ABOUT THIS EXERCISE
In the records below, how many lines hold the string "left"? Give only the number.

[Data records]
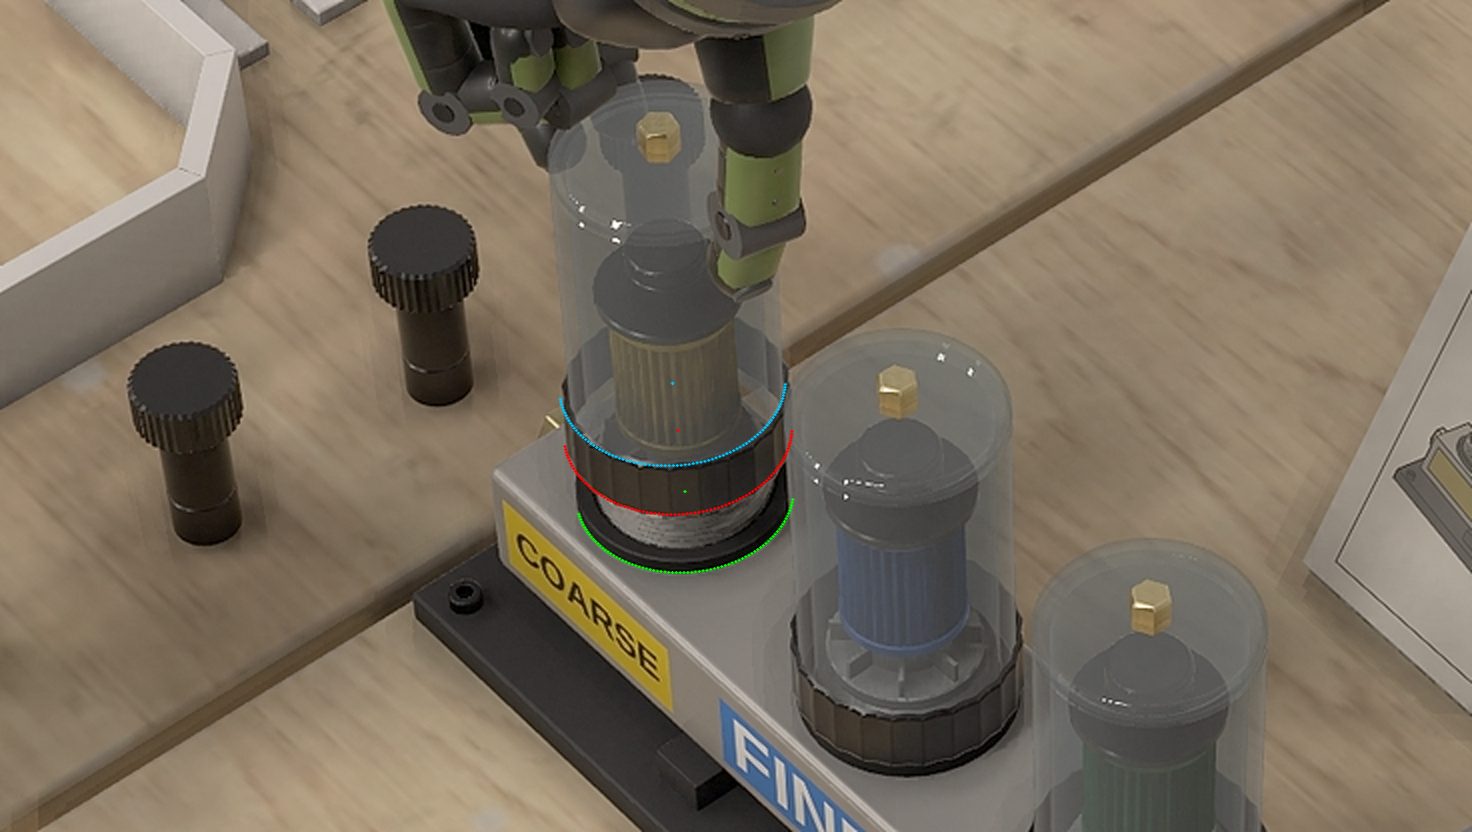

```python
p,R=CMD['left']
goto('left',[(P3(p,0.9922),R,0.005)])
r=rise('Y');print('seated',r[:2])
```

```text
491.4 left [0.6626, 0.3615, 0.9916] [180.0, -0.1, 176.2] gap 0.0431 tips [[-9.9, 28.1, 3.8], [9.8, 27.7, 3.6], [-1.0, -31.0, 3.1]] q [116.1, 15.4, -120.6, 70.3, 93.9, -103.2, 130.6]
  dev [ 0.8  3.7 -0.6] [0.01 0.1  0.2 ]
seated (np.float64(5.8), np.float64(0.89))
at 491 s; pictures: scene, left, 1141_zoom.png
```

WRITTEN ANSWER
4